Law Minister Anisul Huq yesterday said the government would consider banning general strikes if the country’s people favoured such a move.
While defending BNP chief Khaleda Zia’s “confinement,” he hinted that the violent acts perpetrated by the BNP-Jamaat-led alliance during the hartal might be dealt with under the Anti-Terrorism Act, reports UNB.
The minister came up with the remarks during a meet-the-reporters programme at the Dhaka Reporter’s Unity of the capital.
Prime Minister Sheikh Hasina recently warned that the government would deal violence with iron hands.
Terming the BNP a terrorist organisation, Anisul binned any scope of dialogue with the “terrorists.”
Saying that it was not possible to force the government for dialogue at gunpoint or by bombings, the minister said: “They are committing terrorist activities on one side and urging for dialogue on the other...they cannot do it simultaneously.”
He also questioned the necessity of a dialogue. “An agenda is needed for sitting in a dialogue; what is their agenda?”
The minister said discussion with the BNP would only be possible if they came up with a constructive discussion proposal. “They have to stop the terrorist activities in the first place.”
The BNP and its allies did not take part in the January 5 election last year as they had been demanding poll under a non-party interim government. The alliance observed series of hartals and violent demonstrations ahead and on the day of election across the country resulting in the deaths of a number of people.
On the other hand, the government has been firm on holding election under the leadership of Prime Minister Sheikh Hasina after the 15th Amendment to the constitution of June 2011 when the provision of caretaker government system had been revoked.
Responding to a question on the BNP chairperson’s “confinement,” he said 500 people would have died had she not been restricted in her office on January 5.
Khaleda has apparently been confined at her Gulshan office since January 3 when additional police members had been deployed outside limiting her movement.

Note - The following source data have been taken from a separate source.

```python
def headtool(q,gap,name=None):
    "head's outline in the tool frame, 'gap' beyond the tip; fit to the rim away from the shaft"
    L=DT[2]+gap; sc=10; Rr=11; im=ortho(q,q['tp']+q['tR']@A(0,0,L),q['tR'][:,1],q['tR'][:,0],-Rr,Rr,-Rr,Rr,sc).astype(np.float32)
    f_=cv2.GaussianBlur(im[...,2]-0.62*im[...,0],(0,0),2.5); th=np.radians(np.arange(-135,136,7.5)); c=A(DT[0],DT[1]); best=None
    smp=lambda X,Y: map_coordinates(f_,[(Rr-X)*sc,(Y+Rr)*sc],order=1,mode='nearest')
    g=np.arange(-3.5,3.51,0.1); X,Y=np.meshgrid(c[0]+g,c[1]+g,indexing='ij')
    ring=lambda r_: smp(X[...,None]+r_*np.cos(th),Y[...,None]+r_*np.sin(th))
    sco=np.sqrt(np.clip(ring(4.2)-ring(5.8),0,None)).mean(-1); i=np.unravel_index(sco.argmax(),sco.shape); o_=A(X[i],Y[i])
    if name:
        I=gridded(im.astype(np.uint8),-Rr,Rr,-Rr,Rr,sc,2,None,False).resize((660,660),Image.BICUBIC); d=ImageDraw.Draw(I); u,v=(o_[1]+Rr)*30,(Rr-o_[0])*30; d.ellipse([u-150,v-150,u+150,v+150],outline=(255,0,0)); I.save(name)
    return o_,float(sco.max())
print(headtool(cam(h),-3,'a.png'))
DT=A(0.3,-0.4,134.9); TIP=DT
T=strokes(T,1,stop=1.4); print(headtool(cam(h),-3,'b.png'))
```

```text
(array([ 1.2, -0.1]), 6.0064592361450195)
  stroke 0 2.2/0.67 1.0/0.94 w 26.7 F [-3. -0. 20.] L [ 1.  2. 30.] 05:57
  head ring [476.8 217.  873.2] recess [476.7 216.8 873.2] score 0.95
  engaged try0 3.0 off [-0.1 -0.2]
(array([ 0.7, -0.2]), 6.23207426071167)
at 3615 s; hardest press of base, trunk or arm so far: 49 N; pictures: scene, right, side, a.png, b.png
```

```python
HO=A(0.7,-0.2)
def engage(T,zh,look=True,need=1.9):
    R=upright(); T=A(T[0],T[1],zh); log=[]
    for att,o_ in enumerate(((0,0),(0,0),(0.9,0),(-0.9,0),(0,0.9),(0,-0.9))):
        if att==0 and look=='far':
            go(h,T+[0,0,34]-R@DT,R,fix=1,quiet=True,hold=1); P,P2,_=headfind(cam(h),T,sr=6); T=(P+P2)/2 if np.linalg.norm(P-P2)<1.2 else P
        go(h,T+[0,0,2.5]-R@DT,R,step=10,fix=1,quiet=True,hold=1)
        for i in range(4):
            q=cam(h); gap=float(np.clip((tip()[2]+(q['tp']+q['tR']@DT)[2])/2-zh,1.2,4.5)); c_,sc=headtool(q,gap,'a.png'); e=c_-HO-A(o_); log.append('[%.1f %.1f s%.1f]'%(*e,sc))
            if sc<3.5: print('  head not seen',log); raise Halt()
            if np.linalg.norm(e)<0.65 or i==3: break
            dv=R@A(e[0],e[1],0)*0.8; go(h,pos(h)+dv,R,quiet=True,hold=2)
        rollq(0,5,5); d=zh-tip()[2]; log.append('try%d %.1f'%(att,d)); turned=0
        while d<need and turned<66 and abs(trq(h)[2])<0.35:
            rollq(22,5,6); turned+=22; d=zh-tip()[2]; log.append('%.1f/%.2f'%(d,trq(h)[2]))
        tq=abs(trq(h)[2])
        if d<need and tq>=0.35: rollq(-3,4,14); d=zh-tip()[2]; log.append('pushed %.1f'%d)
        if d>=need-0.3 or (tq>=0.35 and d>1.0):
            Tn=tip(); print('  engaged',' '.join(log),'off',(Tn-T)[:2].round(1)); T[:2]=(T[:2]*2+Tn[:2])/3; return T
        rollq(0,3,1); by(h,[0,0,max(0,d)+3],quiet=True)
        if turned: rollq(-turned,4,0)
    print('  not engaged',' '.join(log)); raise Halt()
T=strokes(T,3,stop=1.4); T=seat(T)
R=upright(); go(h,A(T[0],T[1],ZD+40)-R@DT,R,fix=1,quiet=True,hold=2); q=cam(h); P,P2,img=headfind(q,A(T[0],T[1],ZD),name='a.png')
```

The prime minister recently claimed that Khaleda was staging drama in the name of “confinement.”
Warning against the violent acts during hartal and blockade, she said: “Do not try our patience. I am strictly telling the BNP leader that nobody would be spared if they try to attack people again. They will be dealt with iron hands...The government will do whatever is necessary to protect the people.”
Claiming that the government did not block Khaleda’s political activities, he said: “What the BNP is doing in the name of blockade is not political activity; rather, it is a terrorist act.
“BNP organised rallies all over the country in the past, we did not bar their activities. But at present, it is committing terrorism so that they are not allowed to arrange rallies.”
Speaking about BNP’s Senior Vice-Chairman Tarique Rahman’s return to the country, the law minister said the government was taking initiatives to bring him back to the country as he was a “fugitive” in the Zia orphanage and charitable trust cases and the August 21 grenade attack cases.
Khaleda’s elder son Tarique has been in London since September 11, 2008 on medical grounds after securing parole in various cases. He faces 14 charges, of which four are on trial and the rest are stayed.
On January 7, the High Court has banned publishing, broadcasting or reproducing speeches, statements of Tarique in print, electronic and social media as long he is absconding. The move came after his continuous “derogatory” and “misleading” remarks about Bangabandhu Sheikh Mujibur Rahman, the prime minister and the history of Bangladesh’s Liberation War.